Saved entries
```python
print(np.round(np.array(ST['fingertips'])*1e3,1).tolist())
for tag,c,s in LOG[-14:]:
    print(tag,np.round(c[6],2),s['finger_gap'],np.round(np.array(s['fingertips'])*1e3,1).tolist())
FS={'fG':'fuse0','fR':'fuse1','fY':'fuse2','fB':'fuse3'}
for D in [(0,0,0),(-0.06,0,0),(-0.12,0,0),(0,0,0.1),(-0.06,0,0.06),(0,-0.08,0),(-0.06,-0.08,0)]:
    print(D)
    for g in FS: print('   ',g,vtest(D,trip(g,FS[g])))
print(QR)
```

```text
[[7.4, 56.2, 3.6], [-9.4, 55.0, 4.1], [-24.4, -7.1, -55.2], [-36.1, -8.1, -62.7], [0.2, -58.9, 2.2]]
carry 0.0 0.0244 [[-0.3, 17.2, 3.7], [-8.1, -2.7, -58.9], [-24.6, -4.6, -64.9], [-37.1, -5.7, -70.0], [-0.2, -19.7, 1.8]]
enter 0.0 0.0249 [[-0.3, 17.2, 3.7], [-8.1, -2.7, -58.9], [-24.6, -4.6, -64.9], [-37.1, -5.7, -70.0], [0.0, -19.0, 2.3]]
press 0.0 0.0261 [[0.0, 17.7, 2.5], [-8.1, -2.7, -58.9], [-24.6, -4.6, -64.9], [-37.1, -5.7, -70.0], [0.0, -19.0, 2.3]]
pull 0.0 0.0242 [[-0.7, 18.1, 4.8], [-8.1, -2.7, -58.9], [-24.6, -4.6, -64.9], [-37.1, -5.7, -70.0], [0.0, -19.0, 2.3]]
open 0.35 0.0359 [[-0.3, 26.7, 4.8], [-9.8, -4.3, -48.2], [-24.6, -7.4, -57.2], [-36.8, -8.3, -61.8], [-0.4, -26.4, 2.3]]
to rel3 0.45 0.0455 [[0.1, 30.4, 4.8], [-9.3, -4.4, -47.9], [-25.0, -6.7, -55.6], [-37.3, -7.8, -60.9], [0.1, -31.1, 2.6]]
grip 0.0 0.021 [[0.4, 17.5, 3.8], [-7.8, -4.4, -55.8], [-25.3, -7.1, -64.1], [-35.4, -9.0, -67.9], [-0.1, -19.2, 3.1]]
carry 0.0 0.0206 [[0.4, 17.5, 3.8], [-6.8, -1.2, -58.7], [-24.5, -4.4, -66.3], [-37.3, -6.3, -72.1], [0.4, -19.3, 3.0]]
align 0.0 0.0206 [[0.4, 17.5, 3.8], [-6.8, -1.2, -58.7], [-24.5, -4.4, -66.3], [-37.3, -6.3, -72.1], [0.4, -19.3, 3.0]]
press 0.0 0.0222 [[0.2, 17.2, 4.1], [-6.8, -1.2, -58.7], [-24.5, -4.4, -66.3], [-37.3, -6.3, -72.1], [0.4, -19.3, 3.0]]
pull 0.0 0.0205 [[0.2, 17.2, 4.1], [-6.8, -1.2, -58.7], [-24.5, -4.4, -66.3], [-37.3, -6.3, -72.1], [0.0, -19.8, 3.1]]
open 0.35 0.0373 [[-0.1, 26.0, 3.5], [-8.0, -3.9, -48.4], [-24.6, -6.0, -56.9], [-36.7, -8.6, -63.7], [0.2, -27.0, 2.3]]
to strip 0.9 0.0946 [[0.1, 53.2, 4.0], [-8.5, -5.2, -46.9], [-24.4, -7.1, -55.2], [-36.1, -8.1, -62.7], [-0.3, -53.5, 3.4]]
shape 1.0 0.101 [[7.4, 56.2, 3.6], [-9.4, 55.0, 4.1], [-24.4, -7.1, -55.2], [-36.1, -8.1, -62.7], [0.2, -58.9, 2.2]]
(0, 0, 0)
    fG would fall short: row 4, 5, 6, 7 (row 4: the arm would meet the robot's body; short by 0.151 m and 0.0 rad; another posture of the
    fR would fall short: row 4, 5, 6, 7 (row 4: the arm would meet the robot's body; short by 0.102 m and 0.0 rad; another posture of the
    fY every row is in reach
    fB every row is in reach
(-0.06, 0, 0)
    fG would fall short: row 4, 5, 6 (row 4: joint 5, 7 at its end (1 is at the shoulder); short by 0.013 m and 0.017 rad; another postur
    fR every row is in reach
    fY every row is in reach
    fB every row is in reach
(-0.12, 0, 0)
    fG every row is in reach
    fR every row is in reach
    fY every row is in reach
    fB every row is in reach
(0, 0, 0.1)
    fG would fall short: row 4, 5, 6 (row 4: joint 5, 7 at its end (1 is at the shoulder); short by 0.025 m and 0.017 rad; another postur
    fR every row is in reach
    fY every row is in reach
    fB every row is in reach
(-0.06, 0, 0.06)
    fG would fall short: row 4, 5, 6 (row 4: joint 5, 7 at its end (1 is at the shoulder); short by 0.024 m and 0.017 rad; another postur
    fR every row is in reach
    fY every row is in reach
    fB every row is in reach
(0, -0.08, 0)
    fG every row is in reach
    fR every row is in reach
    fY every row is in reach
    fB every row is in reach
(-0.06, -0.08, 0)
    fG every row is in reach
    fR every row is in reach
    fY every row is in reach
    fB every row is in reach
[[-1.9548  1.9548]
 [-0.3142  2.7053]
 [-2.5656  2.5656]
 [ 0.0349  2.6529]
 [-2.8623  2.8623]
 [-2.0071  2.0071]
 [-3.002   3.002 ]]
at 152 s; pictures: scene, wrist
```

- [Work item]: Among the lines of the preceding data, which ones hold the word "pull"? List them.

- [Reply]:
pull 0.0 0.0242 [[-0.7, 18.1, 4.8], [-8.1, -2.7, -58.9], [-24.6, -4.6, -64.9], [-37.1, -5.7, -70.0], [0.0, -19.0, 2.3]]
pull 0.0 0.0205 [[0.2, 17.2, 4.1], [-6.8, -1.2, -58.7], [-24.5, -4.4, -66.3], [-37.3, -6.3, -72.1], [0.0, -19.8, 3.1]]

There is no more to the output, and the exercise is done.